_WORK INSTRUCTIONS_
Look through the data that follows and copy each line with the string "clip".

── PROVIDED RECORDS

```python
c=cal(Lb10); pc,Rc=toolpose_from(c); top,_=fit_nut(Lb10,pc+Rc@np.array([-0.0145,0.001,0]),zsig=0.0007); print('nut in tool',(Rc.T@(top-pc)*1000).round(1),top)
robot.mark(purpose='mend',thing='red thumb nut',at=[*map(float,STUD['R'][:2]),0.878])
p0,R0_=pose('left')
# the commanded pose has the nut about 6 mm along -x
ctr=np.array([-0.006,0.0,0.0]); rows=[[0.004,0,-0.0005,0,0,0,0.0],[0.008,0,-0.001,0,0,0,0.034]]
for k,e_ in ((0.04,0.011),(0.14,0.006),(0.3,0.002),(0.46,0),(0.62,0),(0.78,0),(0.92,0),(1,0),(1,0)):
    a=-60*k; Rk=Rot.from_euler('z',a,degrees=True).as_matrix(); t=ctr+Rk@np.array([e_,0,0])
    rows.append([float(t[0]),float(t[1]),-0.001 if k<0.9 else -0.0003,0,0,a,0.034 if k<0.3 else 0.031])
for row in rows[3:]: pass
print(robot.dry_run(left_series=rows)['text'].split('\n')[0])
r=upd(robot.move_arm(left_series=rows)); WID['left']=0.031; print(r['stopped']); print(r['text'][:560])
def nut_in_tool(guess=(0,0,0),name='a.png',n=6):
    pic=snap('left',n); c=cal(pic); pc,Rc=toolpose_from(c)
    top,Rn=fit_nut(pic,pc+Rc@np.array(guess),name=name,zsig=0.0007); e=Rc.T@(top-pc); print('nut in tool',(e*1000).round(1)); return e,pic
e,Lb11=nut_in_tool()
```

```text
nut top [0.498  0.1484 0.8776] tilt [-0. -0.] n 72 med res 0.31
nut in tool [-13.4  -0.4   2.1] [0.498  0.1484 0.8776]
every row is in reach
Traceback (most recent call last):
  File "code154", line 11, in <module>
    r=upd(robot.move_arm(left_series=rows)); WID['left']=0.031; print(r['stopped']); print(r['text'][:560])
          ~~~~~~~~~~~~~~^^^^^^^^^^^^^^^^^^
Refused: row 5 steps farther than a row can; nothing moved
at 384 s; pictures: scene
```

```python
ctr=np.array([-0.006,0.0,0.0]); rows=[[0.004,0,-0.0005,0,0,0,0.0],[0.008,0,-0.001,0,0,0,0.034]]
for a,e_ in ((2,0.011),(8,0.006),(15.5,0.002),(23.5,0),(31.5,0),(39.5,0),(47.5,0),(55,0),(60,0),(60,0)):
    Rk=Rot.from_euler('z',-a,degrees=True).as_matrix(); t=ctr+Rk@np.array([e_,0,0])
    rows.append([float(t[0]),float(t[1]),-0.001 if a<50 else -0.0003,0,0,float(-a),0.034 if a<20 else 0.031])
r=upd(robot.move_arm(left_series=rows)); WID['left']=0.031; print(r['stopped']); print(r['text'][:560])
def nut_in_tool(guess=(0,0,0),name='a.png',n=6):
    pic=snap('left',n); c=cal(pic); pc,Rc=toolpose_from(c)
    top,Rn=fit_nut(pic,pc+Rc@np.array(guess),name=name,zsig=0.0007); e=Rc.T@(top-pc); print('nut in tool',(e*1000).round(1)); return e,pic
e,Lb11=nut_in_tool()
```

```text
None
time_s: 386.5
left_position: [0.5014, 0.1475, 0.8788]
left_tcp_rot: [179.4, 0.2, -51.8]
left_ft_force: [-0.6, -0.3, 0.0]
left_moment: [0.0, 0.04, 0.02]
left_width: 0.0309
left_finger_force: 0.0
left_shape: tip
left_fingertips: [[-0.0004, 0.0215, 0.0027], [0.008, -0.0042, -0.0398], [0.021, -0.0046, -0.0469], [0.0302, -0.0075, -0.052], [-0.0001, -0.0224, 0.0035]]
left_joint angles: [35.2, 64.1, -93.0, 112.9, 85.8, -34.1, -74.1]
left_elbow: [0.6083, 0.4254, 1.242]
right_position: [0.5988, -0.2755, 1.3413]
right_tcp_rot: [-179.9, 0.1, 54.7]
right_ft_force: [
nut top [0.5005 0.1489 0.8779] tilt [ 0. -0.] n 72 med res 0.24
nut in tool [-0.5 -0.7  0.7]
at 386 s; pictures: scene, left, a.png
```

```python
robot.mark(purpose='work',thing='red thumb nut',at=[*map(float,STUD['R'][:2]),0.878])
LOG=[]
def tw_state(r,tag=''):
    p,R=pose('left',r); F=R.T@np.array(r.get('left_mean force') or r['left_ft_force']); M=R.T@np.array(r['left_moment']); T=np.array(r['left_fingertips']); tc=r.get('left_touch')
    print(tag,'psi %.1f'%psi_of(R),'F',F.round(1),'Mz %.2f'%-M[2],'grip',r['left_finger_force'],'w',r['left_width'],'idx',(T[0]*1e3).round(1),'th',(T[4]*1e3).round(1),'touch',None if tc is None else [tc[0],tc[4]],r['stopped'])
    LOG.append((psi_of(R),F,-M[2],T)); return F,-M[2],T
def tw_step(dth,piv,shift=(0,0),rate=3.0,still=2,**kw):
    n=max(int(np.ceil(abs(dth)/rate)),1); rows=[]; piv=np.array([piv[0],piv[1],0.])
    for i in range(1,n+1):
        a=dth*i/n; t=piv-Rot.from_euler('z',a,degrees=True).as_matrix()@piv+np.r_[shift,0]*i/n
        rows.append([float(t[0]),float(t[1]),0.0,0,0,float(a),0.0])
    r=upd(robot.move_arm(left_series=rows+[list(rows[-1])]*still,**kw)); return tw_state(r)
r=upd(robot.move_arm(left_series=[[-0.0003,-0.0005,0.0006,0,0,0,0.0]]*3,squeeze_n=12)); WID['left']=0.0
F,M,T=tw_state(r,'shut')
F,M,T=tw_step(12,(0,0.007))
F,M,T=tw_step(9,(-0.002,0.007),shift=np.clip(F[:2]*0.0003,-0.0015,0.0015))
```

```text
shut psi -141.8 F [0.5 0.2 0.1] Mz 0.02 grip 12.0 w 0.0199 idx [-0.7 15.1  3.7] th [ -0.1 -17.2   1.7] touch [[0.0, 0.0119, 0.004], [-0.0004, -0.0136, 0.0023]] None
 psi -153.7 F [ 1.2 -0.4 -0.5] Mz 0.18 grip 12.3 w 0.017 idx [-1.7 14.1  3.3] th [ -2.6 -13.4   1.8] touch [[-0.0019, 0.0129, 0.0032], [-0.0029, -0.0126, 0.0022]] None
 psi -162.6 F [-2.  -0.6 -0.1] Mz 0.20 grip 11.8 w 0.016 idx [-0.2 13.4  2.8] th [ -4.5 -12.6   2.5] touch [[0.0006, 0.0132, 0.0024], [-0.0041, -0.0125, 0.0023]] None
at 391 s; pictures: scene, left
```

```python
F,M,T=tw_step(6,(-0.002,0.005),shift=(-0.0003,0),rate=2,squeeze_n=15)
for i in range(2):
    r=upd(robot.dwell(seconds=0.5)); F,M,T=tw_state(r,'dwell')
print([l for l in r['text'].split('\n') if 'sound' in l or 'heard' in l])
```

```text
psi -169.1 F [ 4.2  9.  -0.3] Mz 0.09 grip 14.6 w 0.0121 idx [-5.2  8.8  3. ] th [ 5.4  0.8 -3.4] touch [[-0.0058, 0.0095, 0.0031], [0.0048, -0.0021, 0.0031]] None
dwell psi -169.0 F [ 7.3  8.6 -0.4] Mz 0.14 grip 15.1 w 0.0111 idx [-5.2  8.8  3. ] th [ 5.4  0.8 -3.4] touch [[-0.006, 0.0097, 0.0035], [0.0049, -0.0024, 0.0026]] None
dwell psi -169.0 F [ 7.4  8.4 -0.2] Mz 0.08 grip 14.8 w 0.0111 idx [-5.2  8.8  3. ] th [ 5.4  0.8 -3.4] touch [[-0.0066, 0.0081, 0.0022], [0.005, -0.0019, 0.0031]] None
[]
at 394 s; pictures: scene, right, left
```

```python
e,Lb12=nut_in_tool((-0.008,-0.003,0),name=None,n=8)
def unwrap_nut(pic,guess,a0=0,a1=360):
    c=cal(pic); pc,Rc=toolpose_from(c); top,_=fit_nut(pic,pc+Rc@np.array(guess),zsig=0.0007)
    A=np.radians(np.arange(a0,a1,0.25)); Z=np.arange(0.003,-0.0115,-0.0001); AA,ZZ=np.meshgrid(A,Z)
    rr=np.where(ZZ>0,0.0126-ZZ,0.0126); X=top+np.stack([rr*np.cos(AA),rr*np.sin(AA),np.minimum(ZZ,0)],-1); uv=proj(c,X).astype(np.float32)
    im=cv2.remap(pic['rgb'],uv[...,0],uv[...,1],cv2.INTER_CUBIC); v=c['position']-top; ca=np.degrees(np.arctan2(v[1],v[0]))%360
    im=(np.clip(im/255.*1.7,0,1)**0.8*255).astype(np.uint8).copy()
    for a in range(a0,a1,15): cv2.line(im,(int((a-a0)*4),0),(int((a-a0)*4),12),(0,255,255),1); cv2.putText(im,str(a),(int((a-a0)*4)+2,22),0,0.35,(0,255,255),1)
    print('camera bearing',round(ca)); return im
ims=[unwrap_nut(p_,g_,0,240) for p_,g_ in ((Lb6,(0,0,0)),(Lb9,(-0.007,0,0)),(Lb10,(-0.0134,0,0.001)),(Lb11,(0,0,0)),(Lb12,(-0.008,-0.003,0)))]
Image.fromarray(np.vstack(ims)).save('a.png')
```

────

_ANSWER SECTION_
F,M,T=tw_step(9,(-0.002,0.007),shift=np.clip(F[:2]*0.0003,-0.0015,0.0015))
    im=(np.clip(im/255.*1.7,0,1)**0.8*255).astype(np.uint8).copy()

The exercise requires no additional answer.